Jim Marino wrote:
On Mar 19, 2007, at 10:40 PM, Jean-Sebastien Delfino wrote:
Jean-Sebastien Delfino wrote:
I'd like to start a discussion on how we could componentize our SCA
runtime kernel. I posted two diagrams on our Wiki at
http://cwiki.apache.org/confluence/display/TUSCANY/Componentizing+our+runtime
to help start the discussion.
One of the ideas is to allow for different integration strategies
with app servers and other runtime environments. Some integrations
may reuse the Tuscany kernel as a whole, but others will want to
reuse only a subset or replace parts with specific implementations.
A few examples come to mind:
- swap our POJO IOC container with another one already there in the
target app server;
- strip out the local assembly support when building a WSDL
remote-interface based (an SCA/BPEL container for example);
- strip out the federated deployment / discovery / distributed
wiring support when building a simple standalone runtime, or if your
app server already supports that and you'd like to integrate with it;
- replace the SCDL loaders if you're storing the assembly metadata
in a database instead of SCDL files;
- use a different handler/interceptor mechanism already in use in
your app server or a more dynamic invocation mechanism to support
scripting languages for example.
Another scenario I have in mind is to reuse parts of the Tuscany
kernel in validation tasks, codegen utilities, deployment and
management tools. For example I'd like to have an Ant task that
automates the generation of SDO or JAXB objects for an entire SCA
contribution. This task will need access to the SCA assembly model,
the SCA contribution model, maybe our Interface contract model as
well, but I don't want to drag the whole kernel for that. Similar
idea for deployment and management tasks.

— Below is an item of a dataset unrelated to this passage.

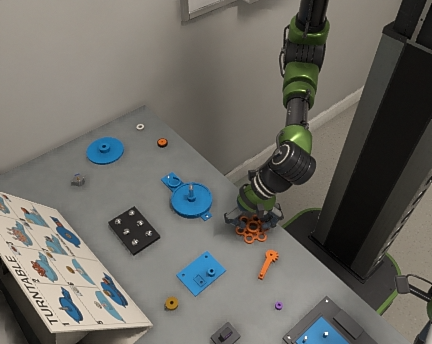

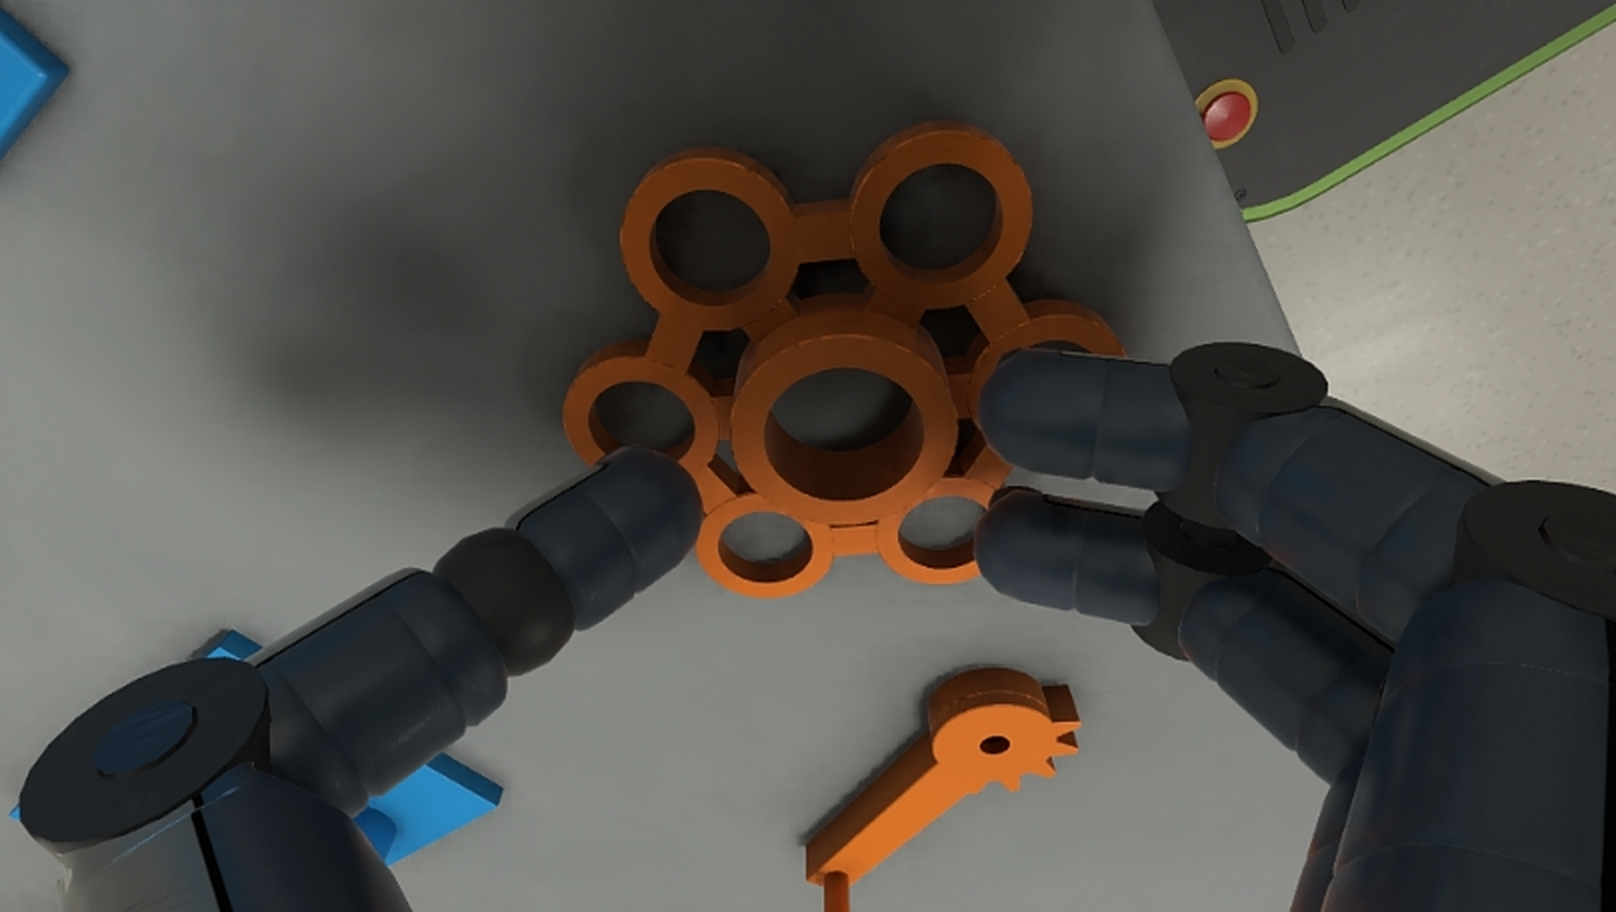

A refactored/componentized kernel will also make it easier for
people to contribute to the individual pieces and exchange
components between our various initiatives.

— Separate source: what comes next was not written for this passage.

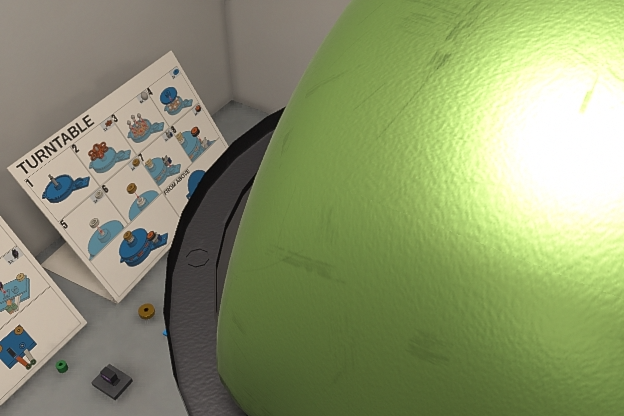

For example I'd like to pull pieces of the trunk in the integration
branch, and it would be much easier if the single kernel/core module
was split in smaller independent modules (assembly model, SCA
contribution model, loaders, assembly wiring logic, invocation
framework etc...)
To help explore these ideas, I'm thinking about starting some
concrete work and try to pull some of the kernel code into
individual modules, probably start from the bottom of the stack and
have the assembly metadata and SCDL loaders in separate modules.
There's a lot of code, so I could use any help if people are
interested.
Thoughts?
I made some progress with an assembly model module, containing
interfaces representing the SCA 1.0 assembly model and a default
implementation of these interfaces.
The module is currently there:
http://svn.apache.org/repos/asf/incubator/tuscany/branches/sca-java-integration/sca/assembly.

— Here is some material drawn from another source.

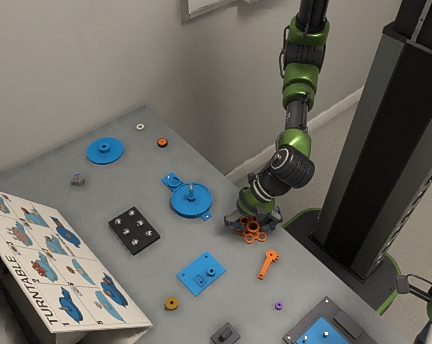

There's additional test cases as well under
http://svn.apache.org/repos/asf/incubator/tuscany/branches/sca-java-integration/sca/scdl,
I'm planning to merge them into the assembly module soon. The
interfaces in assembly are different from the o.a.t.spi.model classes
in kernel/core. They are interfaces instead of classes, and I tried
to be as close as possible to the latest revision of SCA 1.0 spec.
I'd like your feedback and please let me know if you see any
inconsistencies with the SCA 1.0 spec. Next, I'd like to see if the
model loaders could be externalized as well in a separate module, but
this is going to be a little more complicated as the current loaders
have more dependencies, including circular dependencies with other
packages in kernel/core.
This work is starting to generate significant changes and new code
and I don't want to risk destabilizing the integration branch with it
so I'd like to continue to work on this somewhere in the trunk
instead. I'm thinking of moving the assembly model module to trunk
under java/sca/assembly, available for use by our various tools,
plugins, as well as the kernel and services modules if they need.
As you mentioned above, the approach taken is significantly different
than the design we have in trunk. To avoid destabilizing it, I'd
suggest starting this in a sandbox so that we can better understand
how it would integrate with our existing design without impacting
existing ongoing work.
Jim
Jim,
You're right, the approach is significantly different than the current
design in trunk. The sandbox idea is a good idea, I'll continue to work
on this in sandbox/sebastien so that our community can take a look and
provide feedback without destabilizing the trunk.